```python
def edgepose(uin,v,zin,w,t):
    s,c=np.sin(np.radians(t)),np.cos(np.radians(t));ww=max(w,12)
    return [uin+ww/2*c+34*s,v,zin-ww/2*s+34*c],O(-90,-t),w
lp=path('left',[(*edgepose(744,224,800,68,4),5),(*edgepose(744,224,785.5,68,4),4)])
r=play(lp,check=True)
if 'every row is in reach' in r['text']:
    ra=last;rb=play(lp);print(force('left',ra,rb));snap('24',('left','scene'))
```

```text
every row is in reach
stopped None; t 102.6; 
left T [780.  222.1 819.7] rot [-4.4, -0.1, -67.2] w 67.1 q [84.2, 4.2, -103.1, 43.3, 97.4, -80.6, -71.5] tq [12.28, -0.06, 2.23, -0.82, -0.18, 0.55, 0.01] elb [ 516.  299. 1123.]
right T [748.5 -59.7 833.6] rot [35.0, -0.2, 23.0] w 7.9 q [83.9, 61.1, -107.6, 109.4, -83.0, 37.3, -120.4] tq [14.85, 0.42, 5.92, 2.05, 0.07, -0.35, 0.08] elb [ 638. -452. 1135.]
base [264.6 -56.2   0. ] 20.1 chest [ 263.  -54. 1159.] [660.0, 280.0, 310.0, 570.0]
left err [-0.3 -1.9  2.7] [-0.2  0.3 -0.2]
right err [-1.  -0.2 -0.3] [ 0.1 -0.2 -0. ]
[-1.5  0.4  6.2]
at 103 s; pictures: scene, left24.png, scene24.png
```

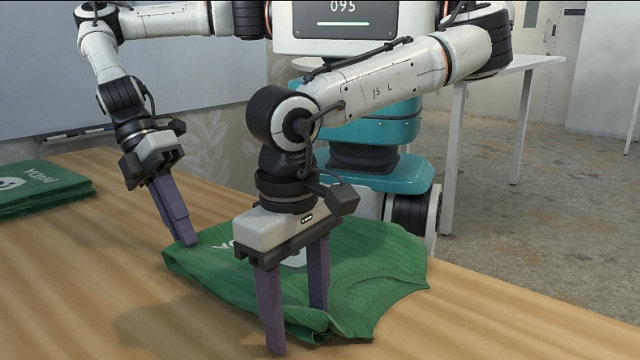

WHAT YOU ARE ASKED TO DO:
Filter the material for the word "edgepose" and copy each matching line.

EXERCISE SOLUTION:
def edgepose(uin,v,zin,w,t):
lp=path('left',[(*edgepose(744,224,800,68,4),5),(*edgepose(744,224,785.5,68,4),4)])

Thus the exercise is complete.